Significa che il lavoratore può decidere di concedersi un lungo viaggio oppure di rimanere per tutto il tempo nella propria abitazione così come di spendere il tempo per fare volontariato. Le norme fissano però in 4 settimane il periodo di ferie in un anno nel caso in cui il contratto del dipendente (a tempo indeterminato o determinato) sia full time e per l'intero anno solare.

Di queste 4 settimane, 2 vanno godute in maniera preferibilmente consecutiva e altre 2 nell'arco dei successivi 18 mesi dalla maturazione. Alle ferie, come anticipato, non si può rinunciare, e non possono essere monetizzate. Per tradizione il periodo preferito dagli italiani per andare in ferie è proprio l'estate ovvero nella fascia di tempo tra giugno e settembre.

La regole generale prevede che il lavoratore propone i giorni di assenza ovvero il piano ferie e il datore dispone sulla base delle richieste degli altri dipendenti così come di quelle dell'azienda stessa. Ma in alcun caso può negarle. Ma entro quanto tempo il datore deve rispondere, sia affermativa che negativamente, alla proposta di piano ferie?

Non c'è una tempistica predefinita e non c'è alcun Ccnl (terziario e servizi, edilizia e legno, alimentari, credito e assicurazioni, tessili, trasporti, meccanici, agricoltura e allevamento, enti e istituzioni private, chimica, poligrafici e spettacolo, marittimi, enti pubblici) che la prevede.
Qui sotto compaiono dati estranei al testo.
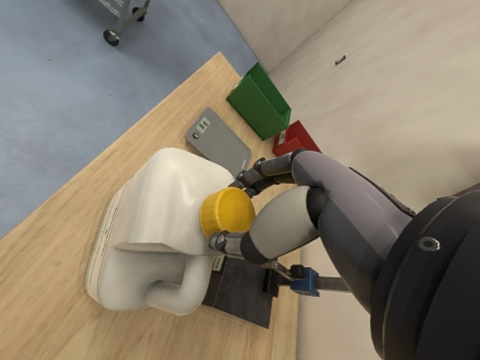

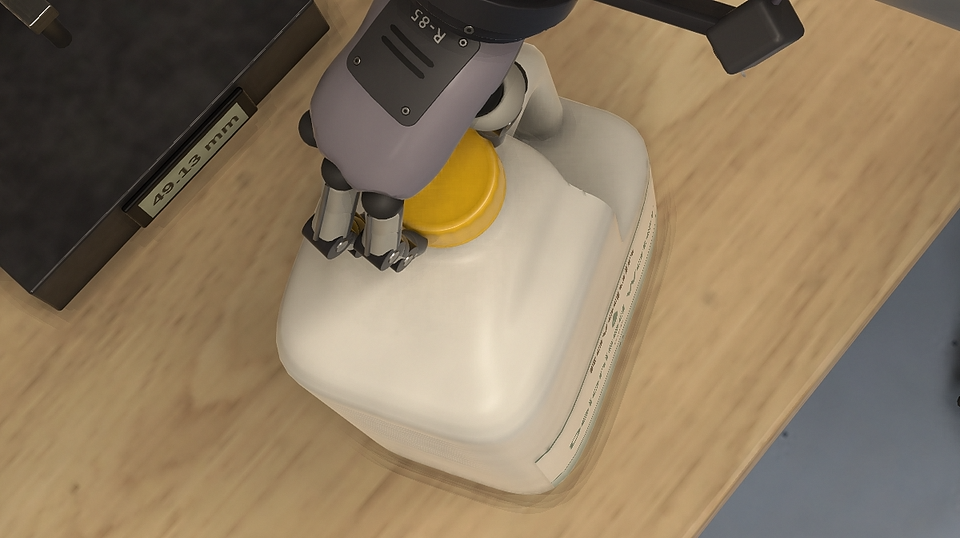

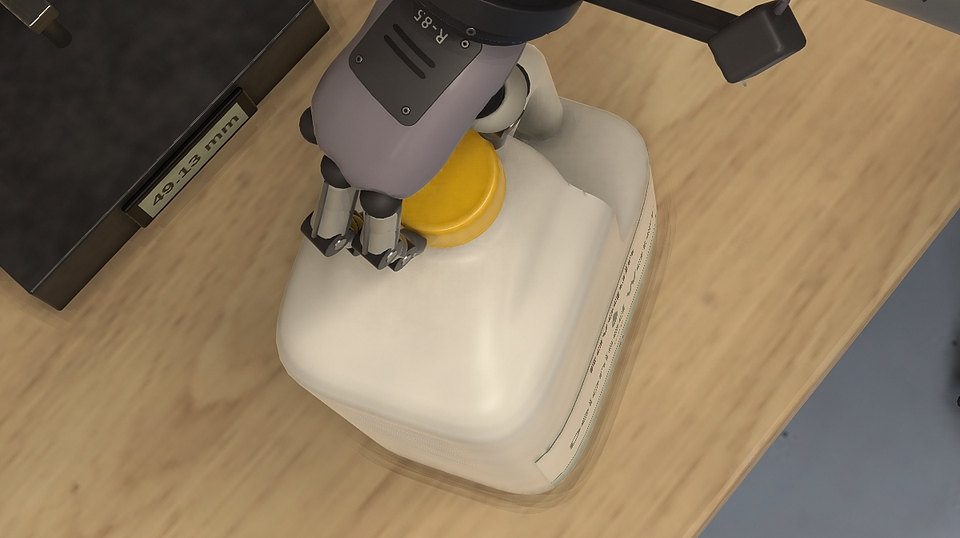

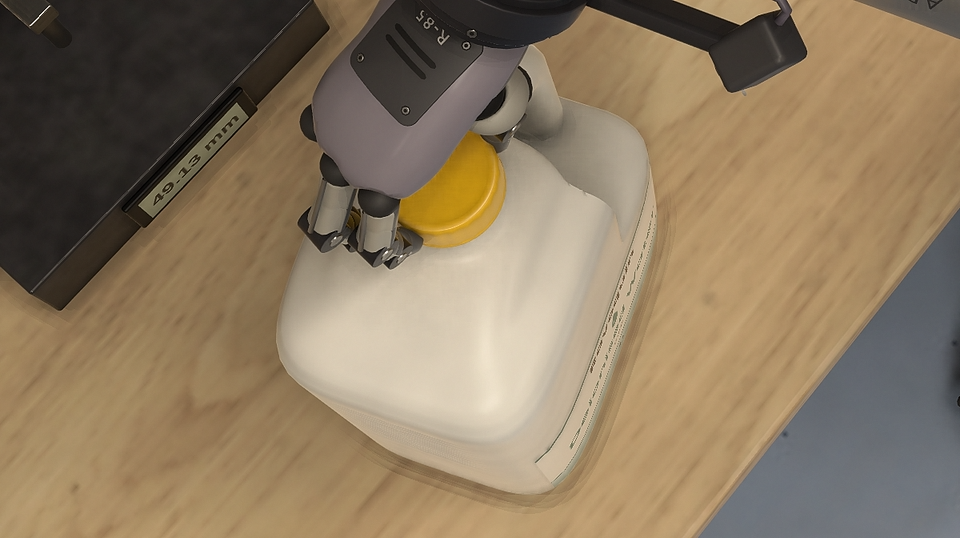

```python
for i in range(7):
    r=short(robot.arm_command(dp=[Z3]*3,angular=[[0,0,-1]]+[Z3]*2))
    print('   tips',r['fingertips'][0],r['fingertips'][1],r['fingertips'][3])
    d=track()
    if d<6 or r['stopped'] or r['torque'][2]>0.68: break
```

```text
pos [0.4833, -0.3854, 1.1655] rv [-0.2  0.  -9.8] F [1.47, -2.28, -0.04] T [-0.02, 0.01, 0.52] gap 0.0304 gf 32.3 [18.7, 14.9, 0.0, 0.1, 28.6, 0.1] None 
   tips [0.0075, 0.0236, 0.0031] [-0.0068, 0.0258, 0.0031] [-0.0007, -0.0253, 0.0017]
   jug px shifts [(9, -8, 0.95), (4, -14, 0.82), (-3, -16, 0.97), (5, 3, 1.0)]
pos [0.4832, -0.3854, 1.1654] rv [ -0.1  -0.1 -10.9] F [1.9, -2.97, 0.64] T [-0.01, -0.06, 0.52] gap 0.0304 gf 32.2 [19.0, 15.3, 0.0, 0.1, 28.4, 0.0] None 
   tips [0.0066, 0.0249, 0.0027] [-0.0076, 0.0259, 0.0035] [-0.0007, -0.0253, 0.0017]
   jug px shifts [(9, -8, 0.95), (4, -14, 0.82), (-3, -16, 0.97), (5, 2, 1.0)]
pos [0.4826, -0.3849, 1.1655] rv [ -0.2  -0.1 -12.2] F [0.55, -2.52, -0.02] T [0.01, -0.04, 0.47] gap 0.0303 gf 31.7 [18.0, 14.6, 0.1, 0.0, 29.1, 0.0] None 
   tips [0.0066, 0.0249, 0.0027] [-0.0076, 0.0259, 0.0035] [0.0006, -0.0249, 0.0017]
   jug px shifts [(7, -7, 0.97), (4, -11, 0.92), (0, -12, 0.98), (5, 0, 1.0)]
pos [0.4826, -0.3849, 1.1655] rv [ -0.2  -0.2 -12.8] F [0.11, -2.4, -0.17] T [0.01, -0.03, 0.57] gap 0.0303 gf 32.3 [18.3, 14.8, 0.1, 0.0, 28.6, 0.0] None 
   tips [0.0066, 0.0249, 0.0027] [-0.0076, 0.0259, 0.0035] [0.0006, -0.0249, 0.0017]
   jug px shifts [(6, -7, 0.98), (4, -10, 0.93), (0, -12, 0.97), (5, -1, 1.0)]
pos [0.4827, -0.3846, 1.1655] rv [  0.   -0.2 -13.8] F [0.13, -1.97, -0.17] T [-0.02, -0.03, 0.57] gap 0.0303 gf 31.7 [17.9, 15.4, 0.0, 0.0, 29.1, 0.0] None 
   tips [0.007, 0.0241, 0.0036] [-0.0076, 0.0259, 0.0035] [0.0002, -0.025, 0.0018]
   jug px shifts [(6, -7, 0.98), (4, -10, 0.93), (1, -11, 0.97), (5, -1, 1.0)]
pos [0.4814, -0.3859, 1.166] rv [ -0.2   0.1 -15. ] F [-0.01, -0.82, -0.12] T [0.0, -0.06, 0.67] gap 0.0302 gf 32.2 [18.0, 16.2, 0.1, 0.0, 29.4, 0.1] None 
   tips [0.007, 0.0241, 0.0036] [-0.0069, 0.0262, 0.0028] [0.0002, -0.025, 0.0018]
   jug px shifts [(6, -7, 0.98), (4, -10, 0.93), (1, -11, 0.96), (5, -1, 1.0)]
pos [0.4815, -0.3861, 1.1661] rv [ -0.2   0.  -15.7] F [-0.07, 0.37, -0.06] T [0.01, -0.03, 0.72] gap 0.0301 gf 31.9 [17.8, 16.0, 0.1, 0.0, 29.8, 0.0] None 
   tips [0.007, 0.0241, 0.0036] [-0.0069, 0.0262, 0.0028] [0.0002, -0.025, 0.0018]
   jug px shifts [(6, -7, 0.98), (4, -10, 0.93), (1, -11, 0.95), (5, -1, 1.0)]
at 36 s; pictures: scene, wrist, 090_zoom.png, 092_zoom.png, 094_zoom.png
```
A valere sono le regole della correttezza e del buon senso ovvero della pacifica gestione delle relazioni aziendali. In ogni caso il datore è chiamato a farlo con tempestività ovvero a incastrare in termini sufficientemente rapidi tutti i tasselli del mosaico delle ferie.
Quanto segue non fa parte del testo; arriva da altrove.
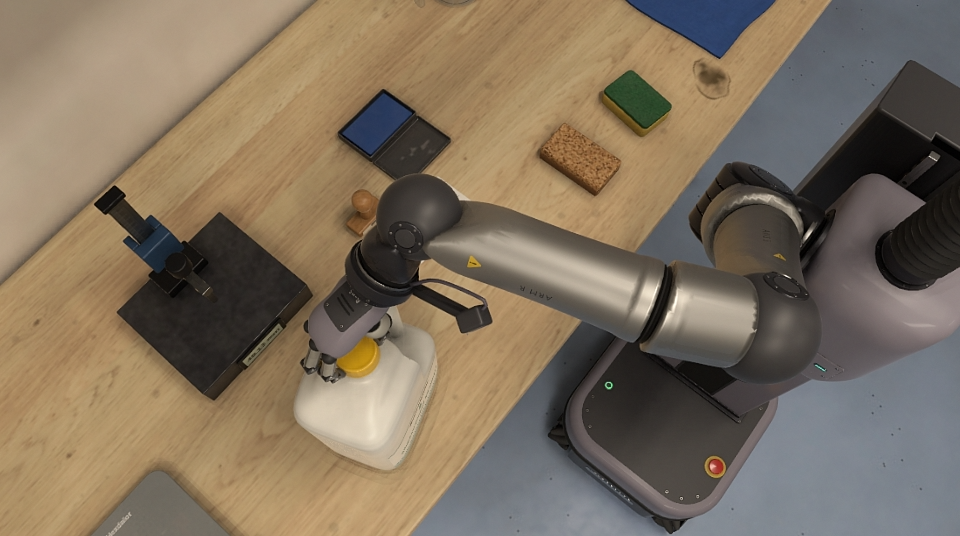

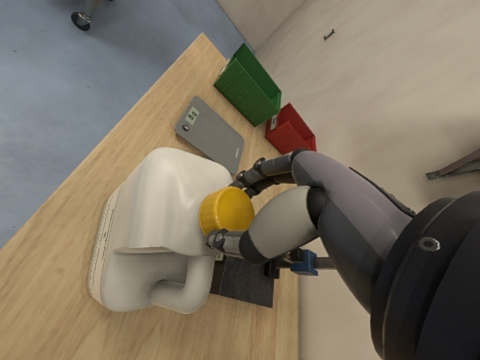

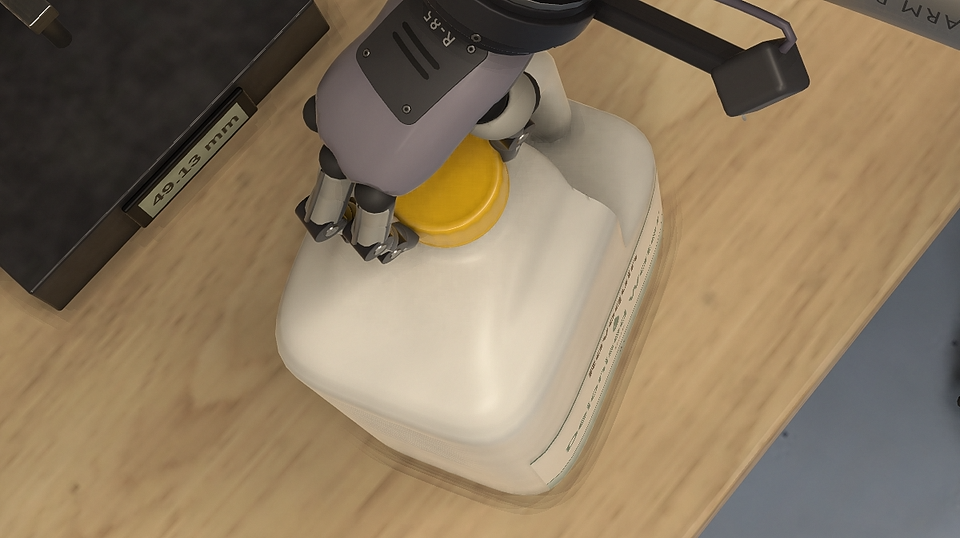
I tempi dell'autorizzazione sono comunque generalmente legati a quelli dei giorni richiesti. In buona sostanza è più facile che la risposta per 1-2 arrivo tempestivamente rispetto alla richiesta di 2-3 settimane di ferie.

Casi particolari date e piano ferie estive

La normativa sulle ferie è quindi complessa e ricca di casi particolari poiché non esiste una procedura univoca per la modalità di richiesta ferie da parte del lavoratore e allo stesso tempo l'azienda non ha un tempo minimo o massimo entro cui comunicare la propria decisione.

Ricordiamo però il caso particolare dell'assenza ingiustificata del dipendente. Si consuma quando decide di assentarsi ovvero di andare in ferie nonostante la mancata autorizzazione del datore di lavoro (per rifiuto giustificato o per assenza di risposta). Il rischio che si corre è quello massimo: il licenziamento per giusta causa.